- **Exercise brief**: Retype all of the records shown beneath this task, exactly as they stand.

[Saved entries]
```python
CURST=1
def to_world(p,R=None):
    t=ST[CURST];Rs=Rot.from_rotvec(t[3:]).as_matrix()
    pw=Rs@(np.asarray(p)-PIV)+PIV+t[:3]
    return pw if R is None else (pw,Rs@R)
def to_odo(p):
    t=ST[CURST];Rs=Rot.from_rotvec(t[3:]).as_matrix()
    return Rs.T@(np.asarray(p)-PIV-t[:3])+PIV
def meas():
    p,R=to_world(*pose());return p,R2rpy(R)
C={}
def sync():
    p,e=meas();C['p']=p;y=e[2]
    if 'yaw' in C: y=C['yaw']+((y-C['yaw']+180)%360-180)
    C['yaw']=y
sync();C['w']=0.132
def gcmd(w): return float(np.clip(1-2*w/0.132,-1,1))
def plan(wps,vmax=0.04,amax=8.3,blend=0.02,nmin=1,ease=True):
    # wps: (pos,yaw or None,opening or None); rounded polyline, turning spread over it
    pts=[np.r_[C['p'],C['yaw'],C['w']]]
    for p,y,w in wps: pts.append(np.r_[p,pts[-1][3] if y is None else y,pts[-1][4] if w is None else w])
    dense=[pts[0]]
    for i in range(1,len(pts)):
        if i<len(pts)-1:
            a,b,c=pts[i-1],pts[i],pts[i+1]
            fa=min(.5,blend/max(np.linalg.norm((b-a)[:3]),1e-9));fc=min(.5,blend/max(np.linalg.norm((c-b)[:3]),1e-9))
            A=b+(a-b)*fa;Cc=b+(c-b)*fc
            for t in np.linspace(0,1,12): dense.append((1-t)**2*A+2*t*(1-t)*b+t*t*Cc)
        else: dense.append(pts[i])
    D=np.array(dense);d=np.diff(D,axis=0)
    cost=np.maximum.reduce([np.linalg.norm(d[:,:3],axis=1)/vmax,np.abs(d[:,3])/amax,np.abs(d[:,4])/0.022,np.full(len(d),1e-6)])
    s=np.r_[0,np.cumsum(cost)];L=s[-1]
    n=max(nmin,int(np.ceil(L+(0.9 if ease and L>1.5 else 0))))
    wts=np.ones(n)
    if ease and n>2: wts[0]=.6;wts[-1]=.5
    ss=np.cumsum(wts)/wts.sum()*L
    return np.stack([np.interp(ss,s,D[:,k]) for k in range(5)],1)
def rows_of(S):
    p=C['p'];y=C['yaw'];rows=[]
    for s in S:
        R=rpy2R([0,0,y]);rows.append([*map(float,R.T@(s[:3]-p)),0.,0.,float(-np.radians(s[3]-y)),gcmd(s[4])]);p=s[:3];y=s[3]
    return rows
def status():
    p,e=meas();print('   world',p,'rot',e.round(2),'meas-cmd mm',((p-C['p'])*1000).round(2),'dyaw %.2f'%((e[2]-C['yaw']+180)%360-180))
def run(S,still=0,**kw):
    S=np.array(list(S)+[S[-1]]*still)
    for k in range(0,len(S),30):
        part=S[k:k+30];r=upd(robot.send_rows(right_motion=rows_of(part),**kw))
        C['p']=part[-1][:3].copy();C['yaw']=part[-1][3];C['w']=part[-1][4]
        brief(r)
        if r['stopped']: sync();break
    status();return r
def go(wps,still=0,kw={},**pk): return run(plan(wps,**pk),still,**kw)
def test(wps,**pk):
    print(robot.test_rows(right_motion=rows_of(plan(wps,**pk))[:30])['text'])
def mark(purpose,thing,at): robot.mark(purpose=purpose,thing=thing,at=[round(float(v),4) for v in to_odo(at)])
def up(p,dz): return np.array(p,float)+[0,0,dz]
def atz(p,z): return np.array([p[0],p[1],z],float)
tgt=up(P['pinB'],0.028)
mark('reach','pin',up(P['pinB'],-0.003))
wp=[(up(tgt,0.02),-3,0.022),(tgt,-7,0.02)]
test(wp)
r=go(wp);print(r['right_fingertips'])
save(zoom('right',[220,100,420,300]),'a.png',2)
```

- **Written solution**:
```python
CURST=1
def to_world(p,R=None):
    t=ST[CURST];Rs=Rot.from_rotvec(t[3:]).as_matrix()
    pw=Rs@(np.asarray(p)-PIV)+PIV+t[:3]
    return pw if R is None else (pw,Rs@R)
def to_odo(p):
    t=ST[CURST];Rs=Rot.from_rotvec(t[3:]).as_matrix()
    return Rs.T@(np.asarray(p)-PIV-t[:3])+PIV
def meas():
    p,R=to_world(*pose());return p,R2rpy(R)
C={}
def sync():
    p,e=meas();C['p']=p;y=e[2]
    if 'yaw' in C: y=C['yaw']+((y-C['yaw']+180)%360-180)
    C['yaw']=y
sync();C['w']=0.132
def gcmd(w): return float(np.clip(1-2*w/0.132,-1,1))
def plan(wps,vmax=0.04,amax=8.3,blend=0.02,nmin=1,ease=True):
    # wps: (pos,yaw or None,opening or None); rounded polyline, turning spread over it
    pts=[np.r_[C['p'],C['yaw'],C['w']]]
    for p,y,w in wps: pts.append(np.r_[p,pts[-1][3] if y is None else y,pts[-1][4] if w is None else w])
    dense=[pts[0]]
    for i in range(1,len(pts)):
        if i<len(pts)-1:
            a,b,c=pts[i-1],pts[i],pts[i+1]
            fa=min(.5,blend/max(np.linalg.norm((b-a)[:3]),1e-9));fc=min(.5,blend/max(np.linalg.norm((c-b)[:3]),1e-9))
            A=b+(a-b)*fa;Cc=b+(c-b)*fc
            for t in np.linspace(0,1,12): dense.append((1-t)**2*A+2*t*(1-t)*b+t*t*Cc)
        else: dense.append(pts[i])
    D=np.array(dense);d=np.diff(D,axis=0)
    cost=np.maximum.reduce([np.linalg.norm(d[:,:3],axis=1)/vmax,np.abs(d[:,3])/amax,np.abs(d[:,4])/0.022,np.full(len(d),1e-6)])
    s=np.r_[0,np.cumsum(cost)];L=s[-1]
    n=max(nmin,int(np.ceil(L+(0.9 if ease and L>1.5 else 0))))
    wts=np.ones(n)
    if ease and n>2: wts[0]=.6;wts[-1]=.5
    ss=np.cumsum(wts)/wts.sum()*L
    return np.stack([np.interp(ss,s,D[:,k]) for k in range(5)],1)
def rows_of(S):
    p=C['p'];y=C['yaw'];rows=[]
    for s in S:
        R=rpy2R([0,0,y]);rows.append([*map(float,R.T@(s[:3]-p)),0.,0.,float(-np.radians(s[3]-y)),gcmd(s[4])]);p=s[:3];y=s[3]
    return rows
def status():
    p,e=meas();print('   world',p,'rot',e.round(2),'meas-cmd mm',((p-C['p'])*1000).round(2),'dyaw %.2f'%((e[2]-C['yaw']+180)%360-180))
def run(S,still=0,**kw):
    S=np.array(list(S)+[S[-1]]*still)
    for k in range(0,len(S),30):
        part=S[k:k+30];r=upd(robot.send_rows(right_motion=rows_of(part),**kw))
        C['p']=part[-1][:3].copy();C['yaw']=part[-1][3];C['w']=part[-1][4]
        brief(r)
        if r['stopped']: sync();break
    status();return r
def go(wps,still=0,kw={},**pk): return run(plan(wps,**pk),still,**kw)
def test(wps,**pk):
    print(robot.test_rows(right_motion=rows_of(plan(wps,**pk))[:30])['text'])
def mark(purpose,thing,at): robot.mark(purpose=purpose,thing=thing,at=[round(float(v),4) for v in to_odo(at)])
def up(p,dz): return np.array(p,float)+[0,0,dz]
def atz(p,z): return np.array([p[0],p[1],z],float)
tgt=up(P['pinB'],0.028)
mark('reach','pin',up(P['pinB'],-0.003))
wp=[(up(tgt,0.02),-3,0.022),(tgt,-7,0.02)]
test(wp)
r=go(wp);print(r['right_fingertips'])
save(zoom('right',[220,100,420,300]),'a.png',2)
```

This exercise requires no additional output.